Sunday, January 20, 2008
Anyone remmy the 1920's Antique Headress last week from Chapeau tres Mignon? How could you forget it? It was saturated all over the fashion feed. Every fashion blogger that it was given to blogged it from what I can tell.
I was given it too. By the way, have you noticed that I really don't have a personal review policy anymore, nor does MGG2SL? It's because everyday there is a new fashion twat blog etc for SL that does all the work for me/us. Why work harder when you can work smarter? The big differences between me & most, see I said most, other fashion blogs is that:
- This is not a fashion blog per se
- I have an opinion
- It has to meet *my* standards of happifications to end up blogged by me
What does that mean Jelly? Well it means that if a designer gives me something they don't know if I'll blog it or not. Unlike some fash bloggers like AnaLu. Don't get me wrong, Ana is a great person & she is great with Photoshop, but she rarely, and I mean like almost never gives an opinion. Do you like that ensemble? Hate it? Why? What do you like/hate about it? Is it detailed?

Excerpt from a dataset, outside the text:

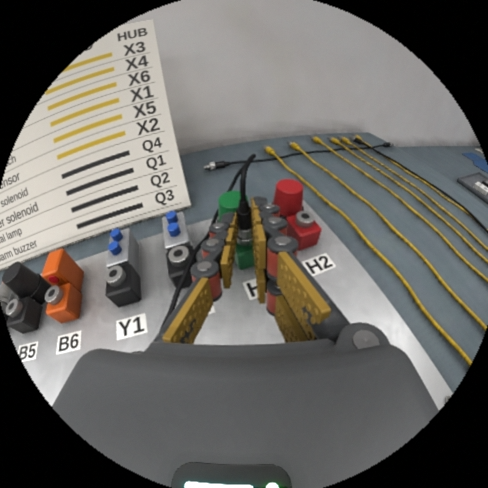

I know I sound hypocritical here because every once in a while I do a Jelly's Closet on my personal blog and I don't feel I need to post an opinion. The reason for that is because if I am wearing it, that means I love it. Period. Also I never call it a review. If that doesn't clue you in that I "like &/or love" what I am blogging, seek professional help from Capt Obvious. kkthnx
Don't most designers have their own blogs? What about the What's New in SecondLife blog? Is there really a reason why the fashion feed has to be saturated with the same item on different avatars? 900 copies of the Antique headdress were given out? Okay mayhaps it wasn't 900 but jeepers! Who is buying it when it was given out to so many people? Do I really need to see how it looks on Ana, Sai, Gillian, and a handful of others?

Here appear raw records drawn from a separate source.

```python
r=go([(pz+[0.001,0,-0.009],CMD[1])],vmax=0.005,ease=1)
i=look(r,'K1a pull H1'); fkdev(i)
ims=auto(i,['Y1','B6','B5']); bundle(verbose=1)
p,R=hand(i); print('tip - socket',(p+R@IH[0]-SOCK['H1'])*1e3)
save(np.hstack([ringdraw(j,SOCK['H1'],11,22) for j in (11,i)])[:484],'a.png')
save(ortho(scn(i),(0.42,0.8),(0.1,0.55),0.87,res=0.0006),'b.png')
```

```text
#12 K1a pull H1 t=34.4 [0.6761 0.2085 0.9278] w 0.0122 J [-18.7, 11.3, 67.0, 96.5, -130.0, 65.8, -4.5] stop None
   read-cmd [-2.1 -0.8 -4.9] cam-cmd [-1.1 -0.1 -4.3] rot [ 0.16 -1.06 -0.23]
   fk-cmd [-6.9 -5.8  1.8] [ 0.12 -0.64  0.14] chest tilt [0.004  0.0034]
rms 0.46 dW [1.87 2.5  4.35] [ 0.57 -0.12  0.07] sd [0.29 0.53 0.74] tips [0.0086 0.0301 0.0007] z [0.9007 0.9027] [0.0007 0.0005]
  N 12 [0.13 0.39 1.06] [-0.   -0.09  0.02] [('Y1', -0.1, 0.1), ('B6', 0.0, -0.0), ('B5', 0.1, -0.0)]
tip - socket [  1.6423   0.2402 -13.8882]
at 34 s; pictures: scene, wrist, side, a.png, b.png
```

So this post ends up with more questions than answers. Mayhaps it's just me on a ventage cycle but my gawd people if you want to call yourself a fashionista, a fashion blog, or person with good taste, at least have a fucking opinion.
Oh yes, opinions. That really gets me. If you are going to call your post a review, actually say something. Really. If you're just doing a fashion post, kay then... but a review you would think would require you to have an opinion! Don't be afraid to have a little credibility, okay so a designer could pass you up next time if you actually give an honest less than savory review, but imagine that you could actually be known as an honest blogger with some kind of credit. Not just the blogger that blogs EVERYTHING!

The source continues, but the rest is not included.